The difference between being in the 75th percentile in patient satisfaction ratings, compared to below that 75th percentile, can mean a gain or loss of many millions of dollars to a hospital. Rating agencies regularly survey patients to assess their experience, while other agencies regularly come into hospitals to rate “employee engagement,” believed to be a key indicator  leading to the patient experience.

Reason #2 – Emergency rooms are central feeders of patients into hospitals. Many reading this, including me writing this, have experienced poor performance in ERs – long waiting times, poor communication and less than quality care. This leads patients to go to other hospital ERs, leading to a loss of patients and loss of revenues.

Some hospitals have gone as far as hiring hospitality executives from leading hotel corporations  to try to help them fix the problems. But, hospital rooms are not hotel rooms or resorts. People aren’t looking for their beds to be turned down at night or chocolate on their pillows. Though that would be nice, it’s not the kind of thing that will provide comfort and relief to a patient who is sick or injured and may not understand what is being done to her, for her or why. Perhaps, that is why so many of these efforts leave patients like John Stossel and many others despondent over their patient experience.

Recently, after a long career in many different business disciplines, including building a leadership development program for an internationally renowned organization, I started working with a good friend, Tony Dottino, in his consulting business. He has turned much of the focus of his work to hospitals and healthcare.  When I heard him tell the following story to a workshop group, I totally understood his passion for this work.

“Thirteen years ago,” he began, “as I sat by the bedside of my dying former wife, she asked me to make her a promise. She said, ‘You have a gift. I want you to promise me that you will take that gift into hospitals, so no one will ever again be treated the way I’ve been treated.’

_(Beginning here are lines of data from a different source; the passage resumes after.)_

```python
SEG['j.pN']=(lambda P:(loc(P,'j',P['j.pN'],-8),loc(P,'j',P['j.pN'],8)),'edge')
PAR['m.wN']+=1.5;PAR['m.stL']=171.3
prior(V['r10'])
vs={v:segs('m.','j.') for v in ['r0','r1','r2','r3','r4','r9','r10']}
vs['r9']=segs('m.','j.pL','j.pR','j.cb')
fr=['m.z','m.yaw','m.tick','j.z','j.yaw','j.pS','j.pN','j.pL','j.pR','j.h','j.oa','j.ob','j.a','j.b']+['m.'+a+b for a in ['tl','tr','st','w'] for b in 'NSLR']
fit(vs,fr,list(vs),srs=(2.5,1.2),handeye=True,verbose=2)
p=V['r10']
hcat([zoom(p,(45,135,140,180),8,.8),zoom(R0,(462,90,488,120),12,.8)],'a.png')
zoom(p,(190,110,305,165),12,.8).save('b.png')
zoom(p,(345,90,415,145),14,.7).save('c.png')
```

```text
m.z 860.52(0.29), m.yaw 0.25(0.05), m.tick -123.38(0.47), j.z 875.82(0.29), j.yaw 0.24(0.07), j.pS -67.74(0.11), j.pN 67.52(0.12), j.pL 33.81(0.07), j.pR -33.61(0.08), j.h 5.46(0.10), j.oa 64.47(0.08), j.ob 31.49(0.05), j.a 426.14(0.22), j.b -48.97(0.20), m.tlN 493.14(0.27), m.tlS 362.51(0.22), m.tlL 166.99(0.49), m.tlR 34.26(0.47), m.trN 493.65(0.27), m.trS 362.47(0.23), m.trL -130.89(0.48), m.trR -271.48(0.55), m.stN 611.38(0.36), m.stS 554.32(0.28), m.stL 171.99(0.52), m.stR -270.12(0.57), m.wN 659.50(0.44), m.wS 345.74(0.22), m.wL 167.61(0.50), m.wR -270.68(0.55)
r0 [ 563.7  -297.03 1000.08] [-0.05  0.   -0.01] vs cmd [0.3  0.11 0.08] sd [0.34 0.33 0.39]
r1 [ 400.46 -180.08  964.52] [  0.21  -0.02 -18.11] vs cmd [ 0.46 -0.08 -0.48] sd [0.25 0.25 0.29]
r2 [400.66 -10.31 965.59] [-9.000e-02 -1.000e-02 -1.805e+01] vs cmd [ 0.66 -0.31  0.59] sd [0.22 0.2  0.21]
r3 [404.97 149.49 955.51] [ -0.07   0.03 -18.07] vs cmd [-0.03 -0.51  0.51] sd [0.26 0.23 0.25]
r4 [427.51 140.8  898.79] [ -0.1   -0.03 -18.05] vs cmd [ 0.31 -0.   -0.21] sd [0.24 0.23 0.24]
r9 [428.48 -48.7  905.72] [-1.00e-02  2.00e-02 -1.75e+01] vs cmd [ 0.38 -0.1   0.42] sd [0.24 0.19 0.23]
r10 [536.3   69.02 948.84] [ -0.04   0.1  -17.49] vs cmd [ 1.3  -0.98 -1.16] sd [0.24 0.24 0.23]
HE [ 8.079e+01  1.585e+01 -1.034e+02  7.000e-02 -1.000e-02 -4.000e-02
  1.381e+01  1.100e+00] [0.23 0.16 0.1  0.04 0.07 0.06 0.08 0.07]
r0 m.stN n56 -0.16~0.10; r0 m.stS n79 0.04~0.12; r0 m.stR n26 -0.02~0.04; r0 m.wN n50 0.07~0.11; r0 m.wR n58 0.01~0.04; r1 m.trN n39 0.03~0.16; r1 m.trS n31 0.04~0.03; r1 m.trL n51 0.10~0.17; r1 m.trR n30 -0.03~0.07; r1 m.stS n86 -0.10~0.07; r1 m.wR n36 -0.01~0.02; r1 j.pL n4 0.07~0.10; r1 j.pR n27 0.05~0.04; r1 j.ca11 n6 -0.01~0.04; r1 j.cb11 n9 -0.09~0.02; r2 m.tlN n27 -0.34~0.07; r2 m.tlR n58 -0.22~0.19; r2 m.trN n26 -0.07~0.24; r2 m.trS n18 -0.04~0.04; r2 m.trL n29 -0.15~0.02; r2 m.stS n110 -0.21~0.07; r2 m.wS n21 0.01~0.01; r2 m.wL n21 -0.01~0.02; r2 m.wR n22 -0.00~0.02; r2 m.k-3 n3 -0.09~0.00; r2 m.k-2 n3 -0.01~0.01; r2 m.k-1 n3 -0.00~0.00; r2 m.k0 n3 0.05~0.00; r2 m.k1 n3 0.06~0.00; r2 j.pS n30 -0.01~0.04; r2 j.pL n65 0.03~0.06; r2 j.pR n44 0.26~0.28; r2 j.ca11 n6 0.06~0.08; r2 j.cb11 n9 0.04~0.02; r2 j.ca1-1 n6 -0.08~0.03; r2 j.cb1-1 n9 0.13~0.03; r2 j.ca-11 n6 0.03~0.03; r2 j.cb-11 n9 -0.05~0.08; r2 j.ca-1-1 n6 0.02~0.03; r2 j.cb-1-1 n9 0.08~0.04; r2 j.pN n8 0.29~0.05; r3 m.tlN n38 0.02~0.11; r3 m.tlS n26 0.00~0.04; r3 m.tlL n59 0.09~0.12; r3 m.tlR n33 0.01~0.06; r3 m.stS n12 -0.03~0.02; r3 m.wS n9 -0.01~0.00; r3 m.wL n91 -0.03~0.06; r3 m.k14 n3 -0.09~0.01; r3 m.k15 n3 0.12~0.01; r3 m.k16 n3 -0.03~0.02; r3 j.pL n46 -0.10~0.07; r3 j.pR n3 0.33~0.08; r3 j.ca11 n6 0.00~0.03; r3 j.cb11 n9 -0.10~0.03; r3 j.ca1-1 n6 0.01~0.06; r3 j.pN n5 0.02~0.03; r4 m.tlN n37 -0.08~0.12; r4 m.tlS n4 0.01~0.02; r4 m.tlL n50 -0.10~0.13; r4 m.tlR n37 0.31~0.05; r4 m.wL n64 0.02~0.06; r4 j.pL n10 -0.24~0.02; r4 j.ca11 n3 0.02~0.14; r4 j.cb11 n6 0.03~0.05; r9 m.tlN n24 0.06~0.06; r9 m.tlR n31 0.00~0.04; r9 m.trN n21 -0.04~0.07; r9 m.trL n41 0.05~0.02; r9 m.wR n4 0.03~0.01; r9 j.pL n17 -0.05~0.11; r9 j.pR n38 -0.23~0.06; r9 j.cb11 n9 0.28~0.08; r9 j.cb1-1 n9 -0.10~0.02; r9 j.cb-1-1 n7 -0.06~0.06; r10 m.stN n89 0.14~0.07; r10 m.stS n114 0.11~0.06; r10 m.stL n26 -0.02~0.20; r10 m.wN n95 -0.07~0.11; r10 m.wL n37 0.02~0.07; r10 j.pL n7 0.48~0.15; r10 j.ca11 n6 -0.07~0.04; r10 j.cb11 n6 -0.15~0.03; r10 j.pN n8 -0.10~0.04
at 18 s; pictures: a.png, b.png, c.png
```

“From that day on, I turned the focus of my work to hospitals and have been working with these institutions ever since.”

Working with Tony, I have seen his effectiveness first hand and in the metrics he has changed within hospitals. The work he does, on one hand, focuses on communication between caregivers and the patient, with an understanding of how the brain interprets communication – words, tone, physiology and mood.  But, he takes a giant leap beyond that to work with executives, managers and the hands-on caregivers, doctors, technicians and environmental staff, to transform the culture of the organization to one in which communication flows through all levels and disciplines, trust is engendered and frontline caregivers are given the innovation skills and tools to innovate change, with bottom line results, improved care and satiating the patients craving to know and understand their situation, progress and treatments. When I walk through the halls of some of these hospitals, nurses, doctors and even CEOs and COOs physically embrace Tony with a big hug.

In some cases, these hospitals have more than doubled their patient satisfaction scores. That’s great news for these hospitals, and more importantly, for the patients who visit these institutions.

As just one example, in one ER, he helped them reduce wait time from 90 minutes to 30 minutes and improve along a whole host of areas that bring comfort and quality care to patients.

Yes, John Stossel’s experience is, unfortunately, all too common. But, change is coming through this man and those who can truly offer anything resembling his approach and his success with hospitals and healthcare and the people working in these institutions.